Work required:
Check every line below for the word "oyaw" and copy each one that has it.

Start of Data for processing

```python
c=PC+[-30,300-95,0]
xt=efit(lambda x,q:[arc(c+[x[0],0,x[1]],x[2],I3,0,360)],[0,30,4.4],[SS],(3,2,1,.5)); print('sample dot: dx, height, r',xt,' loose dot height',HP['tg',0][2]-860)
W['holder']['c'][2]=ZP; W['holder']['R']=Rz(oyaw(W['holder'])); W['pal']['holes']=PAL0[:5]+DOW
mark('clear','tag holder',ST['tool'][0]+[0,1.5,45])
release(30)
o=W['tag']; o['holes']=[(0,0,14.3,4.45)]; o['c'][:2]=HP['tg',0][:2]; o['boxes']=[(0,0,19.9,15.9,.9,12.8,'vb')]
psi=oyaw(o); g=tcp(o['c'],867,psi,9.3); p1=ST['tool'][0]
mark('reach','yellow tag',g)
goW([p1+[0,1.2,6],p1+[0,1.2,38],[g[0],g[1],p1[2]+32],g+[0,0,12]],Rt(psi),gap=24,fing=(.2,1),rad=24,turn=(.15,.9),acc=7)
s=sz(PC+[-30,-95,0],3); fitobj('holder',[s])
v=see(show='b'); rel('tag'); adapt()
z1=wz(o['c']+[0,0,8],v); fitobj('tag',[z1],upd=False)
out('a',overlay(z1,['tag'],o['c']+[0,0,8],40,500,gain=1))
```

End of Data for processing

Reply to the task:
W['holder']['c'][2]=ZP; W['holder']['R']=Rz(oyaw(W['holder'])); W['pal']['holes']=PAL0[:5]+DOW
psi=oyaw(o); g=tcp(o['c'],867,psi,9.3); p1=ST['tool'][0]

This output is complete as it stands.